矢内由美子サッカーとオリンピックを中心に取材するスポーツライター
ベルギー遠征中の内田篤人(写真:アフロ)

悔しさを押し殺したあのとき、彼は22歳だった。

10年6月29日、南アフリカの首都プレトリアで行われたワールドカップ決勝トーナメント1回戦。互いに初のベスト8入りを懸けてぶつかった日本とパラグアイの一戦は、15分ハーフの延長戦を含めた120分の死闘を終えてなお0-0。そして、日本はPK戦の末に敗れ去った。

記憶に鮮明なのは、互いに肩を抱き合い、涙を流し合う選手たちの姿だ。松井大輔、駒野友一。阿部勇樹がいた。闘莉王、中澤佑二、大久保嘉人がいた。

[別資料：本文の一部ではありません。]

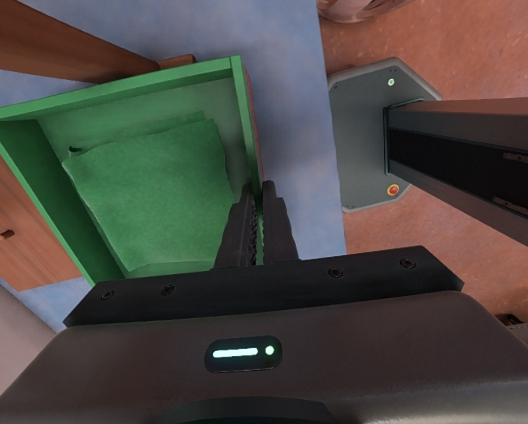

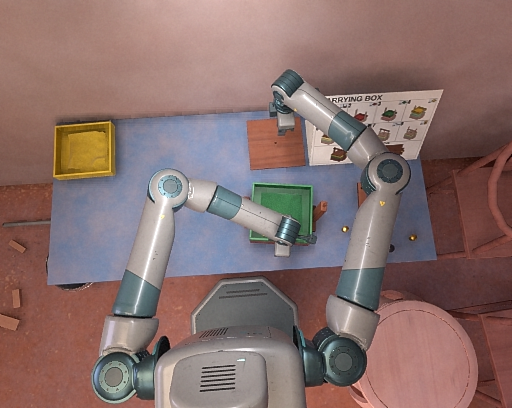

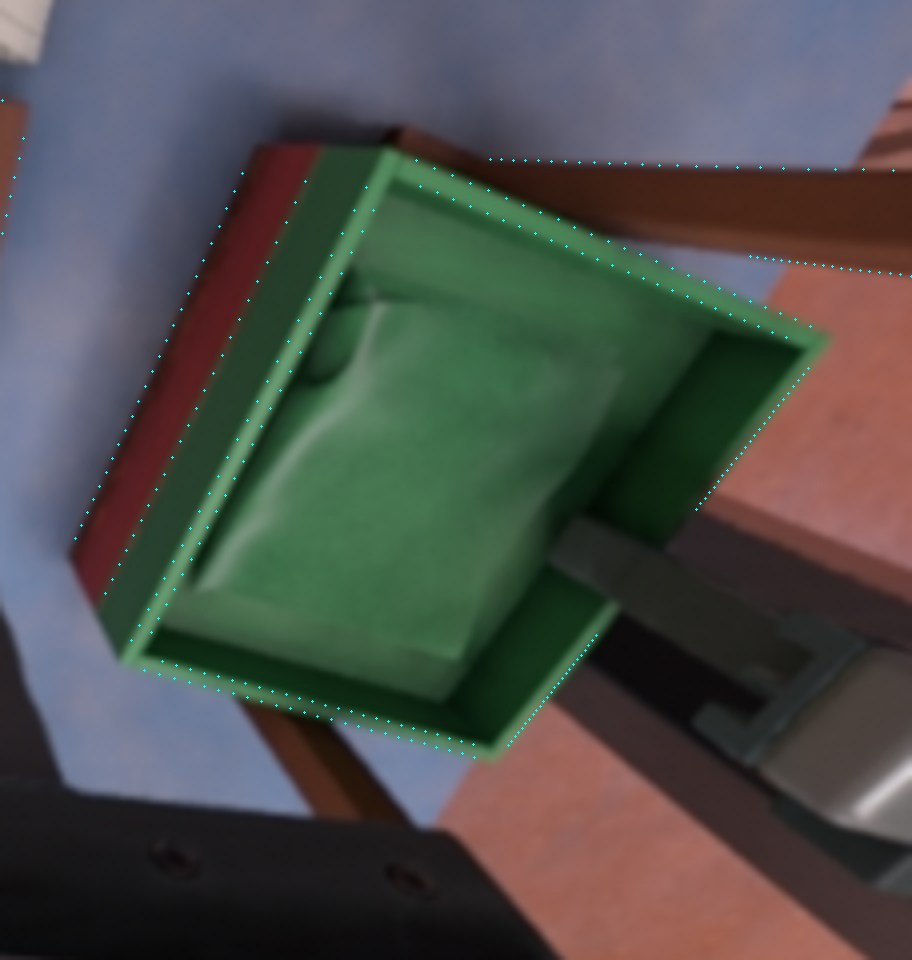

どん底の状態から開き直ってつかんだカメルーン戦の勝利と歓喜。オランダ戦の敗戦と切り替え。デンマーク戦の快勝と咆哮。パラグアイ戦とて、一見不完全燃焼でありながら、冷静に振り返ればやはり完全燃焼だっただろう。岡田ジャパンはあの時点での精一杯の力を出し切って戦いを終えた。

「幸いなことに僕はまだ22歳」

ところが、悔しさと同時にある種の充足感を漂わせて大会を振り返る選手たちの狭間で、感情を奥底に固く握りしめ、一滴も漏らそうとしなかったのが、内田篤人だった。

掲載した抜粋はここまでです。